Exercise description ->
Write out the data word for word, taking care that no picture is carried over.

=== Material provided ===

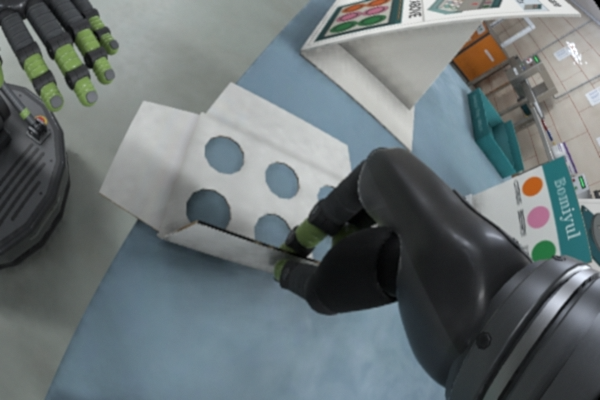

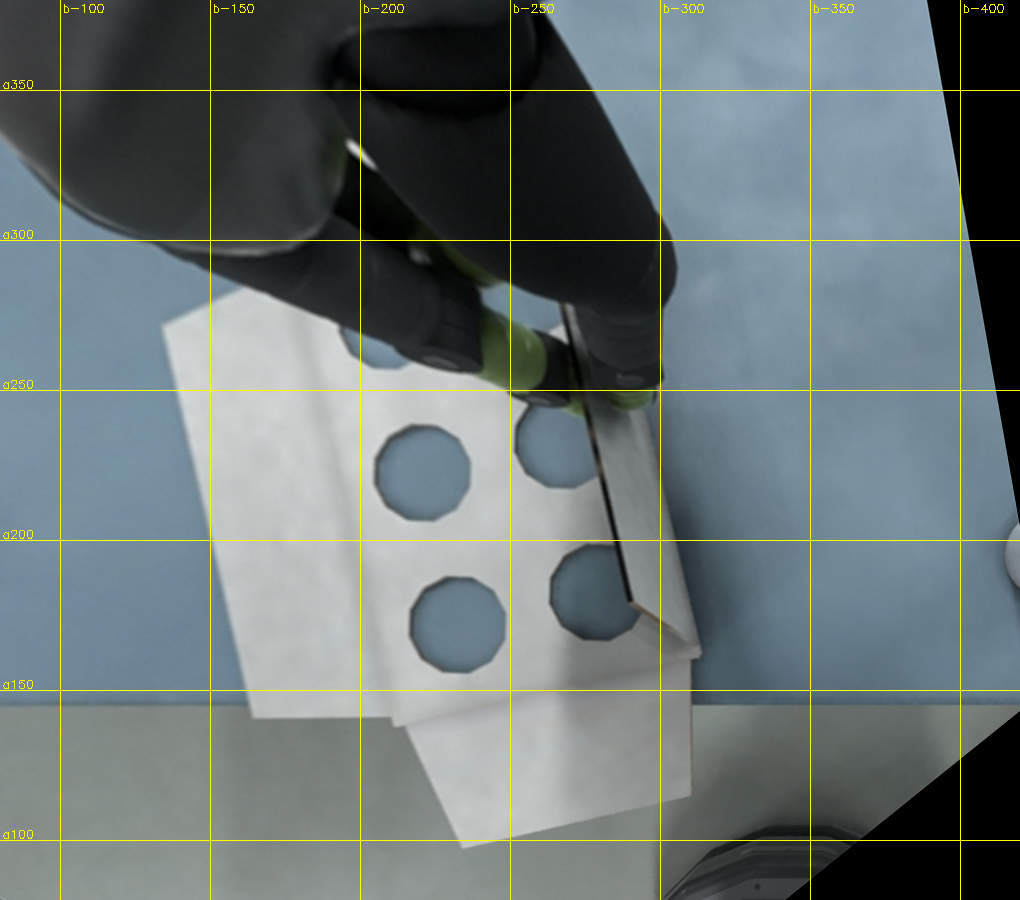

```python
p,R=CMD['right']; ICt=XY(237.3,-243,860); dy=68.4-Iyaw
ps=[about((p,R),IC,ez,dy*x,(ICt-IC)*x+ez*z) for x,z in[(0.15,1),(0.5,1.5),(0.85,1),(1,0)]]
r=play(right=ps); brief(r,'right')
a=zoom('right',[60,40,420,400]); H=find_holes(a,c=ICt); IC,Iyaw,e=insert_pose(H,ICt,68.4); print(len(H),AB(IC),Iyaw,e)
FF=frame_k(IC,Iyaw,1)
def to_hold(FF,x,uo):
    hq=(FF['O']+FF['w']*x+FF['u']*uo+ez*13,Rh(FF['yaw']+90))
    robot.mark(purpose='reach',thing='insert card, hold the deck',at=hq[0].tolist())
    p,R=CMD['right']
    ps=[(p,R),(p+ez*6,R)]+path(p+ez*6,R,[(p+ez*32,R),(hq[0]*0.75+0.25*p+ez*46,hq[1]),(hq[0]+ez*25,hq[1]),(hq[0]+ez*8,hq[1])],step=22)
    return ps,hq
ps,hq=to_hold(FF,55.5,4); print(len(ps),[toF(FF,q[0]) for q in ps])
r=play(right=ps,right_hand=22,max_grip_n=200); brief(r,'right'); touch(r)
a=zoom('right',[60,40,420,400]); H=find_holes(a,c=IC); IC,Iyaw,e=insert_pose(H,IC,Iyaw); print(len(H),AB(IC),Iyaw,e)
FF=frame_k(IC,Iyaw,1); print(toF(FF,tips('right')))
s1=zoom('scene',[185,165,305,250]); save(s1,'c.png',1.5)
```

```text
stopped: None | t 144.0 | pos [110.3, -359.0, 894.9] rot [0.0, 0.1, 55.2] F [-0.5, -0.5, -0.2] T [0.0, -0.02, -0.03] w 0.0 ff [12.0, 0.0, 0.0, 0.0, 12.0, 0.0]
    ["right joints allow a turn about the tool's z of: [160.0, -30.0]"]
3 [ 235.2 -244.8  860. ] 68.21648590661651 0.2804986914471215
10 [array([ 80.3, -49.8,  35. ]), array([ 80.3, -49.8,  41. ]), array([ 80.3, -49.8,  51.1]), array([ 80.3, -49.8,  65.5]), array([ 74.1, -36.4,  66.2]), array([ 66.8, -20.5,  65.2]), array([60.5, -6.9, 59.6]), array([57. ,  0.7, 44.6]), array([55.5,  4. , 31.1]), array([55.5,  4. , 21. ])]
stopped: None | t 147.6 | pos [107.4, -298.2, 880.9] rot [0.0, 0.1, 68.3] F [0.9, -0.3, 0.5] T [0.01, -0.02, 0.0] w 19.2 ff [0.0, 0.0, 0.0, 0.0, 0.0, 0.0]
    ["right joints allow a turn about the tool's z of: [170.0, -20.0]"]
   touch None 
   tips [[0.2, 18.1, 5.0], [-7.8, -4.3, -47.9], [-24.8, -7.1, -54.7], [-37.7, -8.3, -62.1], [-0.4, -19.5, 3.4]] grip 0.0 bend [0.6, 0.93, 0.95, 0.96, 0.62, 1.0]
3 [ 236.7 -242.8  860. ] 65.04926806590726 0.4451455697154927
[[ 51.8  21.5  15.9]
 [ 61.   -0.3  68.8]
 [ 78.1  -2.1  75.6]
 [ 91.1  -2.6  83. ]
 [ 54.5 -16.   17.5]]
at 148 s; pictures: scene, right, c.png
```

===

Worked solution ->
```python
p,R=CMD['right']; ICt=XY(237.3,-243,860); dy=68.4-Iyaw
ps=[about((p,R),IC,ez,dy*x,(ICt-IC)*x+ez*z) for x,z in[(0.15,1),(0.5,1.5),(0.85,1),(1,0)]]
r=play(right=ps); brief(r,'right')
a=zoom('right',[60,40,420,400]); H=find_holes(a,c=ICt); IC,Iyaw,e=insert_pose(H,ICt,68.4); print(len(H),AB(IC),Iyaw,e)
FF=frame_k(IC,Iyaw,1)
def to_hold(FF,x,uo):
    hq=(FF['O']+FF['w']*x+FF['u']*uo+ez*13,Rh(FF['yaw']+90))
    robot.mark(purpose='reach',thing='insert card, hold the deck',at=hq[0].tolist())
    p,R=CMD['right']
    ps=[(p,R),(p+ez*6,R)]+path(p+ez*6,R,[(p+ez*32,R),(hq[0]*0.75+0.25*p+ez*46,hq[1]),(hq[0]+ez*25,hq[1]),(hq[0]+ez*8,hq[1])],step=22)
    return ps,hq
ps,hq=to_hold(FF,55.5,4); print(len(ps),[toF(FF,q[0]) for q in ps])
r=play(right=ps,right_hand=22,max_grip_n=200); brief(r,'right'); touch(r)
a=zoom('right',[60,40,420,400]); H=find_holes(a,c=IC); IC,Iyaw,e=insert_pose(H,IC,Iyaw); print(len(H),AB(IC),Iyaw,e)
FF=frame_k(IC,Iyaw,1); print(toF(FF,tips('right')))
s1=zoom('scene',[185,165,305,250]); save(s1,'c.png',1.5)
```

```text
stopped: None | t 144.0 | pos [110.3, -359.0, 894.9] rot [0.0, 0.1, 55.2] F [-0.5, -0.5, -0.2] T [0.0, -0.02, -0.03] w 0.0 ff [12.0, 0.0, 0.0, 0.0, 12.0, 0.0]
    ["right joints allow a turn about the tool's z of: [160.0, -30.0]"]
3 [ 235.2 -244.8  860. ] 68.21648590661651 0.2804986914471215
10 [array([ 80.3, -49.8,  35. ]), array([ 80.3, -49.8,  41. ]), array([ 80.3, -49.8,  51.1]), array([ 80.3, -49.8,  65.5]), array([ 74.1, -36.4,  66.2]), array([ 66.8, -20.5,  65.2]), array([60.5, -6.9, 59.6]), array([57. ,  0.7, 44.6]), array([55.5,  4. , 31.1]), array([55.5,  4. , 21. ])]
stopped: None | t 147.6 | pos [107.4, -298.2, 880.9] rot [0.0, 0.1, 68.3] F [0.9, -0.3, 0.5] T [0.01, -0.02, 0.0] w 19.2 ff [0.0, 0.0, 0.0, 0.0, 0.0, 0.0]
    ["right joints allow a turn about the tool's z of: [170.0, -20.0]"]
   touch None 
   tips [[0.2, 18.1, 5.0], [-7.8, -4.3, -47.9], [-24.8, -7.1, -54.7], [-37.7, -8.3, -62.1], [-0.4, -19.5, 3.4]] grip 0.0 bend [0.6, 0.93, 0.95, 0.96, 0.62, 1.0]
3 [ 236.7 -242.8  860. ] 65.04926806590726 0.4451455697154927
[[ 51.8  21.5  15.9]
 [ 61.   -0.3  68.8]
 [ 78.1  -2.1  75.6]
 [ 91.1  -2.6  83. ]
 [ 54.5 -16.   17.5]]
at 148 s; pictures: scene, right, c.png
```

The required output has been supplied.